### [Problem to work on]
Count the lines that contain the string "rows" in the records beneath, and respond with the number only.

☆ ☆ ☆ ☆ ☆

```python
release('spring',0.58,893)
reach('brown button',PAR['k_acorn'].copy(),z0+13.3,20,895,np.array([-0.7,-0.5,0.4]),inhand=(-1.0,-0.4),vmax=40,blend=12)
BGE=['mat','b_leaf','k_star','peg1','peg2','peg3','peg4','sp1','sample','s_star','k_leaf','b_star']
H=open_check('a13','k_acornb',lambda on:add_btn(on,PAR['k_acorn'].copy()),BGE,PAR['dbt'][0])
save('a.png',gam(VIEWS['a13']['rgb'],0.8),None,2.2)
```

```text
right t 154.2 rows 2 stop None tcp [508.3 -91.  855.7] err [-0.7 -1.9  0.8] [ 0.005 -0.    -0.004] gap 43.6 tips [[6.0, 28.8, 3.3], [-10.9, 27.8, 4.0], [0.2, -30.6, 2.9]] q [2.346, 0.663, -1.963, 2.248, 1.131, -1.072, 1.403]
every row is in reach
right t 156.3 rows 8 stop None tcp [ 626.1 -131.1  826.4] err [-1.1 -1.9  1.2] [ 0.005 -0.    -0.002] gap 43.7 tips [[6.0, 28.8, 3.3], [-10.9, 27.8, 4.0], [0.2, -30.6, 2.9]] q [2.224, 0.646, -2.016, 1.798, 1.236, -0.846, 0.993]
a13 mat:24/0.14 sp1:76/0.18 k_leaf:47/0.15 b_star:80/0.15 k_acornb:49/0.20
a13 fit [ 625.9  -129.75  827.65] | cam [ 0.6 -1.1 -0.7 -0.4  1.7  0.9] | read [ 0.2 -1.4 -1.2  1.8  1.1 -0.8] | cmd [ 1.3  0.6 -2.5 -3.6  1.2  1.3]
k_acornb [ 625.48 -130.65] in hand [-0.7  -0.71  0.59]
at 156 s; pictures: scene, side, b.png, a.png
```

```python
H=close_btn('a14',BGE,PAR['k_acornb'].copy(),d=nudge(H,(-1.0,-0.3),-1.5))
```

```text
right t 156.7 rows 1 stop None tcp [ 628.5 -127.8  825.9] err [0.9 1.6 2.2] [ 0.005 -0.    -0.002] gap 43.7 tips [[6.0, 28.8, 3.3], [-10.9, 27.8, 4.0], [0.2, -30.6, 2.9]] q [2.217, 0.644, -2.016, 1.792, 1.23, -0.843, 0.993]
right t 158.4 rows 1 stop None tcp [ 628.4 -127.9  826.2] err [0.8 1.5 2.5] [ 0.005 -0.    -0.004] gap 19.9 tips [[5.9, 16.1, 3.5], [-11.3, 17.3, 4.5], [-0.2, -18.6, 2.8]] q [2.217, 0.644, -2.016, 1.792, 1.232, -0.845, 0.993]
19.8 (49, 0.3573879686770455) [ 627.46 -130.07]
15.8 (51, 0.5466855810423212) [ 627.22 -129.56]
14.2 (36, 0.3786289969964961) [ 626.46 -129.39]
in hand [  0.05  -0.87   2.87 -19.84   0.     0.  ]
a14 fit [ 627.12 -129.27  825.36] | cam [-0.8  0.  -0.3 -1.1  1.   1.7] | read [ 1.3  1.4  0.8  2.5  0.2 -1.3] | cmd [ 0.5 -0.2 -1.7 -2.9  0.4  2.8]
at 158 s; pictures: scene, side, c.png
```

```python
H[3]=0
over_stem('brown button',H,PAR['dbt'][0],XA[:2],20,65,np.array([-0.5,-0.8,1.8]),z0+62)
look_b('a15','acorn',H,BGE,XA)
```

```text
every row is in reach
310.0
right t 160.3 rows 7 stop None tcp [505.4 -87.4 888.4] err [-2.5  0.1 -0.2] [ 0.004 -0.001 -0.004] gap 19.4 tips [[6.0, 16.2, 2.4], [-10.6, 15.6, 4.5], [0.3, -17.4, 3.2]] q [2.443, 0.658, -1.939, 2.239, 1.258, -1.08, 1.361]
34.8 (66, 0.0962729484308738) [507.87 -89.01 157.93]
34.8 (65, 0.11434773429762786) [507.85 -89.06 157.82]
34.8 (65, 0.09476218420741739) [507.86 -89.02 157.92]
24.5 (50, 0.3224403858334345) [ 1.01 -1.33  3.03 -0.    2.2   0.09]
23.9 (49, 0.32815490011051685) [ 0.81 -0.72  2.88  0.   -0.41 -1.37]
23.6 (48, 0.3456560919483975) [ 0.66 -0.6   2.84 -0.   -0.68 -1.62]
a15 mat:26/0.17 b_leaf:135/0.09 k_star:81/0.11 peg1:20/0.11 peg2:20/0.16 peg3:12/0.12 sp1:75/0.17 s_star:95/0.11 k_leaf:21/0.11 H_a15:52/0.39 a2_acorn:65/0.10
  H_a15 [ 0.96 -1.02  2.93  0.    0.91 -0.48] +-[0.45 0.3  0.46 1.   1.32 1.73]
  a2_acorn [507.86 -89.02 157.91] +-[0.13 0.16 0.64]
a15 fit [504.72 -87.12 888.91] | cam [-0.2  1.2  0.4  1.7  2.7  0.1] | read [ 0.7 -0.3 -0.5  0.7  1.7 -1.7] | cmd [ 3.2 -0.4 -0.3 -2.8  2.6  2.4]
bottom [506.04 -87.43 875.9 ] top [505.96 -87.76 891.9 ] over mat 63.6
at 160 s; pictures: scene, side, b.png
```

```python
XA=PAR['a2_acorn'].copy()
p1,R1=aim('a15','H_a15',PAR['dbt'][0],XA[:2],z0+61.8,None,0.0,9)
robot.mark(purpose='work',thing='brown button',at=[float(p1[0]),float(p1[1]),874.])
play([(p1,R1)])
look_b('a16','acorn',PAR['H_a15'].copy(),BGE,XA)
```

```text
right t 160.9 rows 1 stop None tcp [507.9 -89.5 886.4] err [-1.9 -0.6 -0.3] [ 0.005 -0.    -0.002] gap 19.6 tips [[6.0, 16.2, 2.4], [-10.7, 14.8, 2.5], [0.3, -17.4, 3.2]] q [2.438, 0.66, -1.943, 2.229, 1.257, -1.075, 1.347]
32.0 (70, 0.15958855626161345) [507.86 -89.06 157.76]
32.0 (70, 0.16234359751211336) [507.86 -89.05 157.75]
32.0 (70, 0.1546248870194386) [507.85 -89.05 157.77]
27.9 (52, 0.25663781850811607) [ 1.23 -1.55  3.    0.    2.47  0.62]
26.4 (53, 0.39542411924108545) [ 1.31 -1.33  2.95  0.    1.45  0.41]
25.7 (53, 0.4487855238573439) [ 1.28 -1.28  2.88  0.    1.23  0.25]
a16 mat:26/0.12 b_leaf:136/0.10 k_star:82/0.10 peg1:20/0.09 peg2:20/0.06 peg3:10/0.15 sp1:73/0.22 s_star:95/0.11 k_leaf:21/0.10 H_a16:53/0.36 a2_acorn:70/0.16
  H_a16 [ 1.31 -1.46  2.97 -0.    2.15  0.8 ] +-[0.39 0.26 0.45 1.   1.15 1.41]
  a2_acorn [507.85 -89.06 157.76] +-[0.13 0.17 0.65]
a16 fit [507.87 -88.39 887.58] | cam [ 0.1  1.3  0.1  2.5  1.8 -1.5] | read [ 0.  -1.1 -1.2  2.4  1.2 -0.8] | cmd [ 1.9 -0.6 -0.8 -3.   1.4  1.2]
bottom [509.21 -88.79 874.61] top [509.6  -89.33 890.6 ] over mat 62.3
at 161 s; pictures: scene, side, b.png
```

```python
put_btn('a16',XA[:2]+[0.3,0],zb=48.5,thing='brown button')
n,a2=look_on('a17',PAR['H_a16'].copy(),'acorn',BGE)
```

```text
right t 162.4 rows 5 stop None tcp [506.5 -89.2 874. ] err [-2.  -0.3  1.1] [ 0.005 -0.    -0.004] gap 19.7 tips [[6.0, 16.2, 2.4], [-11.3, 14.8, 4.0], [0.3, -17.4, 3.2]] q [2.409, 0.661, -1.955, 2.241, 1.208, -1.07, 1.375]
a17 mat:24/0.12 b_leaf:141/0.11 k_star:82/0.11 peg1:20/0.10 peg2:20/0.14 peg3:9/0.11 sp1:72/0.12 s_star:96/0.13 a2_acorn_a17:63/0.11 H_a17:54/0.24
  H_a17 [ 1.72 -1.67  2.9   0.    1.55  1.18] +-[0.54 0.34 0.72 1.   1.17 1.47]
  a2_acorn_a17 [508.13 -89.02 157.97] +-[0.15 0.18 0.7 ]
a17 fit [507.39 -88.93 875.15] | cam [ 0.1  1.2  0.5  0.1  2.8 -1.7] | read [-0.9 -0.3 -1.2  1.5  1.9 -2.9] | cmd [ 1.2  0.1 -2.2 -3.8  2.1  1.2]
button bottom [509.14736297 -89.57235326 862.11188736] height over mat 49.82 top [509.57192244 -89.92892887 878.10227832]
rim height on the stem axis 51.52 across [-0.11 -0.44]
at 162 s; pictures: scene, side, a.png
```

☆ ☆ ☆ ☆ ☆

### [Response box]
7